Lord Of The Rings And Ninja Turtles: Radical Ring Power (Part VII)

Pictured: copyright-fraudilicious art for our upcoming book.

XIX. What Ring?
With Shredder probably scared off forever (or maybe not...but probably [he might not be]), our heroes -- all four Ninja Turtles, Vanilla Ice, reporter and nude car-washer April, Master Splinter, Casey Jones, Frodo, Sam, Gollum, and Gandalf -- decided to focus once again on the ring of unnnnliimmited ppoowwwwaaahhh. (Harry Potter and old Ron Weasley were both dead, and we aren't allowed to see Hermione Granger anymore because those movies aren't really for your age group now, honey.)

"Now," Gandalf thundered, using his electrical powers to stop global warming and free America from having to buy oil from Muslims all the time. "What were you saying about the ring, Donatello?"

"Well, I thought that Gollum was going to give it to Shredder," Donatello laughed, typing on his new Apple MacBook Pro®©™, "but there must be a problem with my calculations.
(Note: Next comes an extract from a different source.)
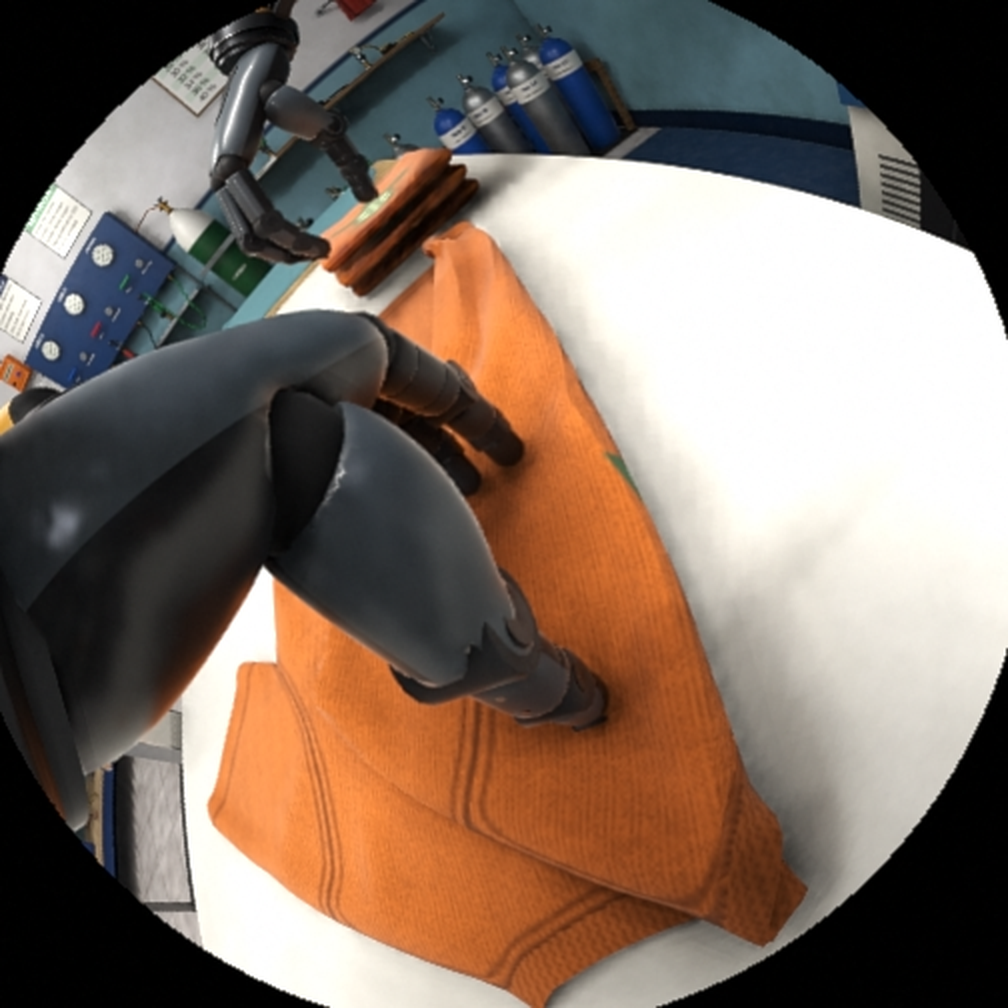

Why would he ever do something like that?"

"Why indeed," Donatello thought to himself, frowning. "Those jokesters can keep on joking, but I think Gollum really might be up to no good...and it might have to do with that ring -- the same ring that we all need to stop the evil Shredder and Sauron from using, because it's the ring that can control the universe with just one ring!"
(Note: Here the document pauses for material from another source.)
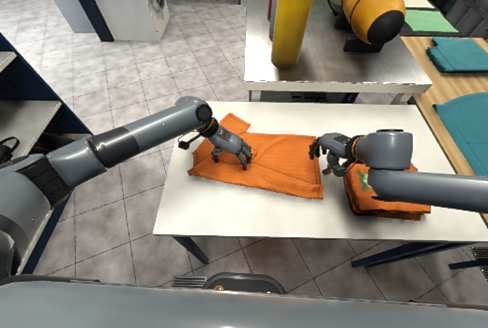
"Stop thinking, everyone," Leonardo yelled, using an important ninja exercise to pin Michelangelo's head down between his legs. "Gollum has something to say!"

"GOLLY GORSH GOLLUM, WHY DONCHA SPEAK UP BEFORE I POOP MESELF?" Sam asked, causing everyone to laugh, but in a nice way, since he was a little annoying but meant well, and was a good friend to Frodo.
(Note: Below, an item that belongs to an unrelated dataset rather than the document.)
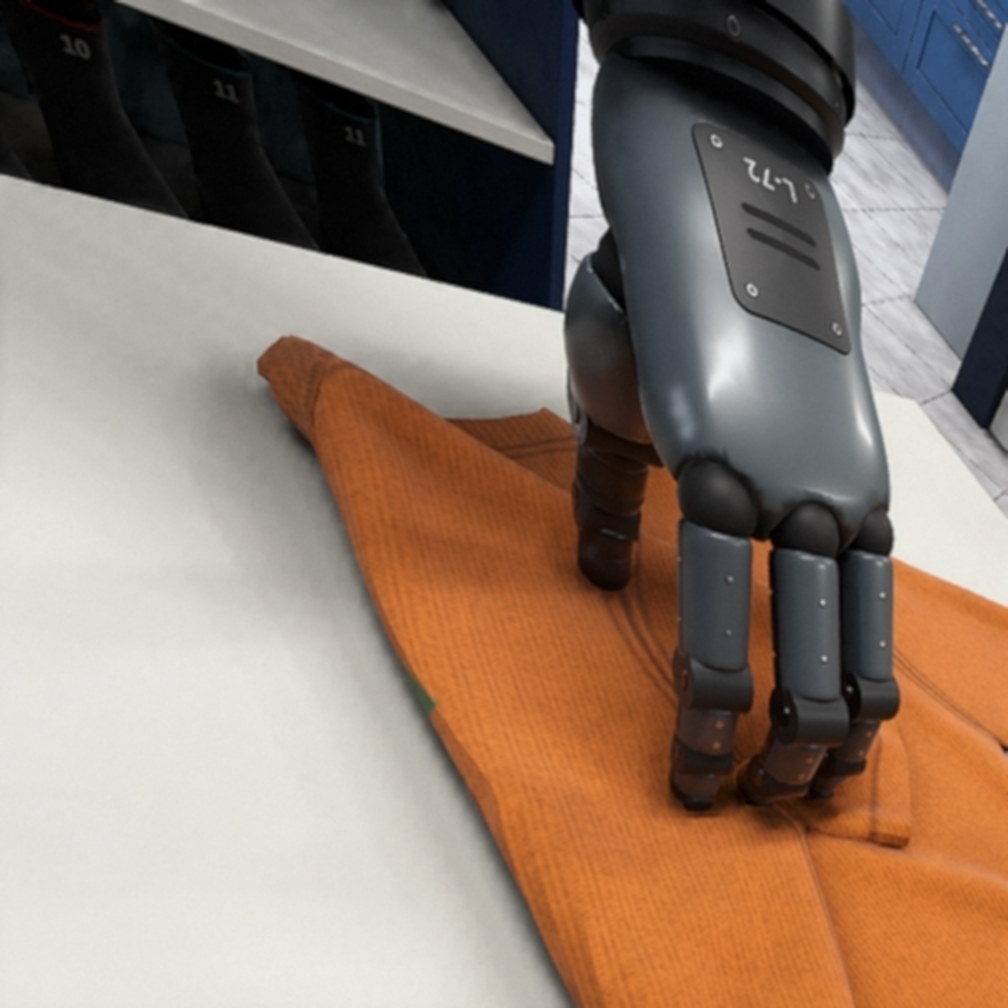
"Sam, you're a good friend to me," Frodo explained, "but right now, you need to finally just never talk again so that we can all hear what Gollum has to say. Gollum, are you going to tell us something about your date last night, and not about the ring, since we know it's safe forever with you?"

XX. Gollum Speaks...Or Does He?

Master Splinter gave April a friendly lick on her bosoms. Flies ate out the eyes from Harry Potter's dead body. "Pika-Pee-Pikachu!" chirped Pikachu, the Pokemon who had arrived a few minutes earlier. Everyone waited to hear Gollum speak.

"Come on -- speak now, or forever hold your pizza!" Raphael joked, causing Michelangelo to scream "WHOA YOU DUDES AH LOOOOOVVEEE PIIIIIZZZZAAAAURRGHAAA" and eat his own toes, thinking that they were a pie from Luigi's, with all the toppings, even pepperoni and anchovies, yuck!

"Michelangelo, your foot is bleeding at 1.34 gigagallons per nanosecond," Donatello calculated, causing everyone to laugh because he's a nerd, even though Michelangelo was bleeding so badly that he eventually died.

"Bleeding indeed," Donatello thought to himself, frowning. "Those jokesters can keep on joking, but I think Gollum really might be up to no good! I hope he speaks...and soon!"

XXI. Shredder Comes Back Even Though Nobody Knew

"PRECIOUS RING -- " Gollum hissed, but his sentence was cut off by a gigantic foot suddenly stomping him into the ground, murdering him instantly!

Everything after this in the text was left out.